Pada setiap kali musim mengetam, Aegomo menjadi tempat yang sangat ramai dikunjungi oleh orang-orang, baik yang berasal dari Roga sendiri maupun dari luar dengan maksud todo pare. Actus todo pare biasanya dilakukan di halaman yang agak luas. Halaman tersebut dinamakan oleh orang Lio, Seka. Setelah orang melakukan todo pare di Seka, biasanya pare (padi) yang sudah bersih disimpan di dalam Lepa (lumbung).
Aktifitas todo pare yang pada awalnya mungkin dilakukan hanya oleh beberapa individu tertentu, akhirnya berkembang dan meluas menjadi aktifitas bersama. Pada awalnya berbagai hentakan kaki yang tidak beraturan dalam aktifitas tersebut, berkembang menjadi sebuah hentakan yang beraturan bahkan seragam.
Hentakan yang beraturan tersebut memberikan semangat bagi para pekerja.
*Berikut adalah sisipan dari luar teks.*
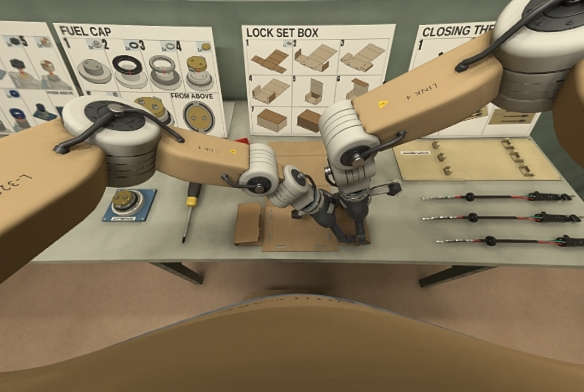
Menurut Yakobus Ari, gerak tarian Gawi sebenarnya ada kaitan dengan peristiwa todo pare atau pelepasan bulir padi dari tangkai dengan cara diinjak dengan kaki. Dan hentakan yang berulang-ulang itulah yang menjadi cikal bakal lahirnya tarian Gawi.
Atas dasar pengalaman todo pare tersebut, akhirnya muncul istilah, Seka jadi Kanga, Lepa jadi Keda, artinya Seka yang pada awal mulanya biasa-biasa saja sebagai tempat todo pare, akhirnya berubah menjadi Kanga (tempat keramat yang biasa dipakai oleh para Mosalaki untuk membuat upacara adat, dan pada saat ini juga dipakai sebagai tempat Gawi).
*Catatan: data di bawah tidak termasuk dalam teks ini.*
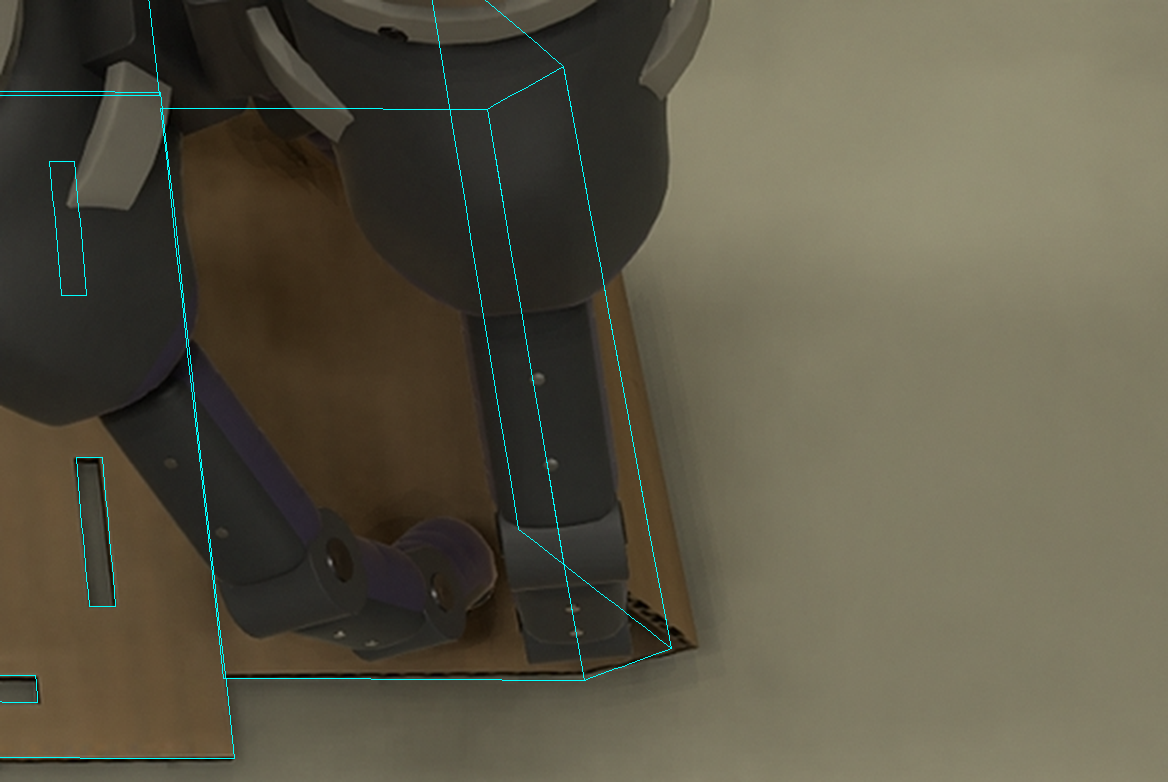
Lepa yang pada awal mulanya digunakan sebagai tempat menyimpan padi menjadi Keda (tempat keramat yang berbentuk lumbung, yang biasanya juga digunakan oleh para Mosalaki dalam berbagai upacara adat).
Orang Ende-Lio pada umumnya amat berpegang teguh pada hukum adat maupun aturan moral yang ada dibuat oleh Du’a Ngga’e, dengan perantaraan nenek moyang mereka. “Karena itu kehidupan mereka sangat terikat pada satu sistem kekerabatan adat istiadat yang sangat ketat dan dipimpim Mosalaki”.
Menurut catatan yang ditinggalkan oleh almarhum Leo W. Misa, sesepuh Lise Tana Pu’u, Gawi merupakan tarian massal yang melibatkan seluruh anggota suku sebagai pesertanya. Gawi ditarikan sebagai bagian penutup dari suatu rangkaian upacara syukuran yang diselenggarakan secara adat oleh suatu suku atau keturunan tertentu.
Dengan menarikan Gawi, semua anggota suku maupun orang luar yang terlibat didalamnya mengungkapkan kegembiraan dan rasa syukur mereka atas keharmonisan hubungan antara mereka dengan Du’a Ngga’e sebagai penyelenggara alam.
Keharmonisan hubungan tersebut terlihat dari hasil panen yang melimpah serta terhindarnya anggota suku dari wabah penyakit maupun bala bencana. Dalam nada yang sama, pemerhati dan praktisi budaya Lio, Amatus Peta menegaskan bahwa Gawi adalah sebuah tarian kehidupan.